Ellen Evert Hopman’s The Sacred Herbs of Samhain is a fascinating sourcebook of lore, history, magical methods, and practical information regarding plants sacred to the festival of Samhain. Samhain, observed at the end of the Celtic year as autumn turns to winter, is also noted for being a time when ancestral and otherworldly spirits are most likely to interact with the living.
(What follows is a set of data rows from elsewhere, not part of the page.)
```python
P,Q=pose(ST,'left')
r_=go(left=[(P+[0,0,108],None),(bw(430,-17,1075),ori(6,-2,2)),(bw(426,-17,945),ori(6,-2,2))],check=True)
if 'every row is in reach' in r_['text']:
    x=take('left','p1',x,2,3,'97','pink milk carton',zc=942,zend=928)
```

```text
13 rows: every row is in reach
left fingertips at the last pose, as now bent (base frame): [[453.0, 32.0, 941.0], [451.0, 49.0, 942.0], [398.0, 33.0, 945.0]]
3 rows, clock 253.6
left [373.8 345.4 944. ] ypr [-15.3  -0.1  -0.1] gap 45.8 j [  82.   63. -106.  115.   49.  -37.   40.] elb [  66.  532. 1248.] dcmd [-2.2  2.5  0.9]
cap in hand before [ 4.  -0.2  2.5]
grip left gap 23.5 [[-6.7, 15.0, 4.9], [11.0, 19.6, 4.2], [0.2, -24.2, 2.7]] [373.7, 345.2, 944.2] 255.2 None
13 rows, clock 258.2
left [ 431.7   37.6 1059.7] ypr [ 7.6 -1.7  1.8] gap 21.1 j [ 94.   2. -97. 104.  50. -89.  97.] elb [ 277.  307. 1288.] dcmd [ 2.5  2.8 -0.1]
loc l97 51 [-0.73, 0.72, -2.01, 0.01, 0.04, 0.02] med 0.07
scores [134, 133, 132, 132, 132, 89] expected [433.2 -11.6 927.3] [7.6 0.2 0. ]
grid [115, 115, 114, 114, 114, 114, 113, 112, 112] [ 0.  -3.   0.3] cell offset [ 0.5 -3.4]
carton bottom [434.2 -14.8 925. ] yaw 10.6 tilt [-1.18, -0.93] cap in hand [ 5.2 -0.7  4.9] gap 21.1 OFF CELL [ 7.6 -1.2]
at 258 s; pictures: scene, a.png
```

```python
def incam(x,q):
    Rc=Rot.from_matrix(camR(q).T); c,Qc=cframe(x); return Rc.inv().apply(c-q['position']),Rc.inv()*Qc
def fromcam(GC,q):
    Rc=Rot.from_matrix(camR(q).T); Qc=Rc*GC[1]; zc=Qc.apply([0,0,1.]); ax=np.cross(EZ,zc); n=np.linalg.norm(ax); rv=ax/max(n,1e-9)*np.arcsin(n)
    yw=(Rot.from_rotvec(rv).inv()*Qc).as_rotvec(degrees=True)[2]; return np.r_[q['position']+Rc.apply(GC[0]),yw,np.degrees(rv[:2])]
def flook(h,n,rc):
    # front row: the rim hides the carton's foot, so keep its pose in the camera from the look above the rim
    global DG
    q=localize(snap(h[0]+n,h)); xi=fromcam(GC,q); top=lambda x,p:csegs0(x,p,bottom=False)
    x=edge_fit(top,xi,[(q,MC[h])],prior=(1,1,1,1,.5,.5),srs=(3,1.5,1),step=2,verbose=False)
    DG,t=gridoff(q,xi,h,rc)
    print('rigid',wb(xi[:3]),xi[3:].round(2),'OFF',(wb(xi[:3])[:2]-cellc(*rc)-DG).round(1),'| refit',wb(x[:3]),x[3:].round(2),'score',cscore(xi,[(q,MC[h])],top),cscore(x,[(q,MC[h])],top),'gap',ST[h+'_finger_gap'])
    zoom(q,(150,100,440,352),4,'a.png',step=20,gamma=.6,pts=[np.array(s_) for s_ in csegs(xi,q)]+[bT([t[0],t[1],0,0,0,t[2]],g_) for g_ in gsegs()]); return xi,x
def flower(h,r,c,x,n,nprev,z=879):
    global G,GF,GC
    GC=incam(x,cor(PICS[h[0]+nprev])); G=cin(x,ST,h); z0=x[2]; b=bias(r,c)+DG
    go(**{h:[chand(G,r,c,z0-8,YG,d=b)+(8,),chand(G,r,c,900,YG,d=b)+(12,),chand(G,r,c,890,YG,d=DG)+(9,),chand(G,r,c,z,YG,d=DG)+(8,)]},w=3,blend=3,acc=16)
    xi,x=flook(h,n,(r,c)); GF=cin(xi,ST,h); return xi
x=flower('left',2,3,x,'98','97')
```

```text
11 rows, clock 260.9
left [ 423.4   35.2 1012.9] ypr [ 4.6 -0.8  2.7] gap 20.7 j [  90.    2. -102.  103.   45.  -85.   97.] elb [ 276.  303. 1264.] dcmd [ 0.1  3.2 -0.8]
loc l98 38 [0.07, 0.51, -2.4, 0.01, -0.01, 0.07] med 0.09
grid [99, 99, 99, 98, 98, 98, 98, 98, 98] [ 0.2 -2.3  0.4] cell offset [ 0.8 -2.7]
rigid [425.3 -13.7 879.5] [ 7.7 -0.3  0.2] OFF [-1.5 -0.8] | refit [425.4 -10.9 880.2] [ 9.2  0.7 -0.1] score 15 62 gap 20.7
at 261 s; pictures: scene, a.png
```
Drawing on her extensive experience as a teacher, lay homeopath, herbalist, and Druid, Hopman’s compilation of herbal and spiritual wisdom is well referenced and engaging. Over 70 plants and trees are included, each featuring healing properties, cautionary advice, magical uses, and traditional reverence. Apples, for example, show their otherworldly link through the pentagram of seeds visible when the fruit is cut in half, while rosemary can help cure eczema and was worn by Greek scholars for its ability to improve focus and memory retention.
The book features botanical illustrations and intriguing recipes, such as the star anise added to Dia de los Muertos’s Pan de Muerto (Bread of the Dead), or the ground acorns for Acorn Flour Cake, also made with cinnamon, nutmeg, honey, and applesauce.
The Sacred Herbs of Samhain concludes with detailed instructions on how to hold a Samhain “Dumb Supper”—a gathering of the living with an open invitation to those who have passed away. Foods are prepared, the table decorated and set, candles are lit, and silence is mandatory throughout the meal.
Though its focus is on the beautiful and haunting time of Samhain, The Sacred Herbs of Samhain can be used year-round to appreciate and explore the cycles of our natural and mystical world.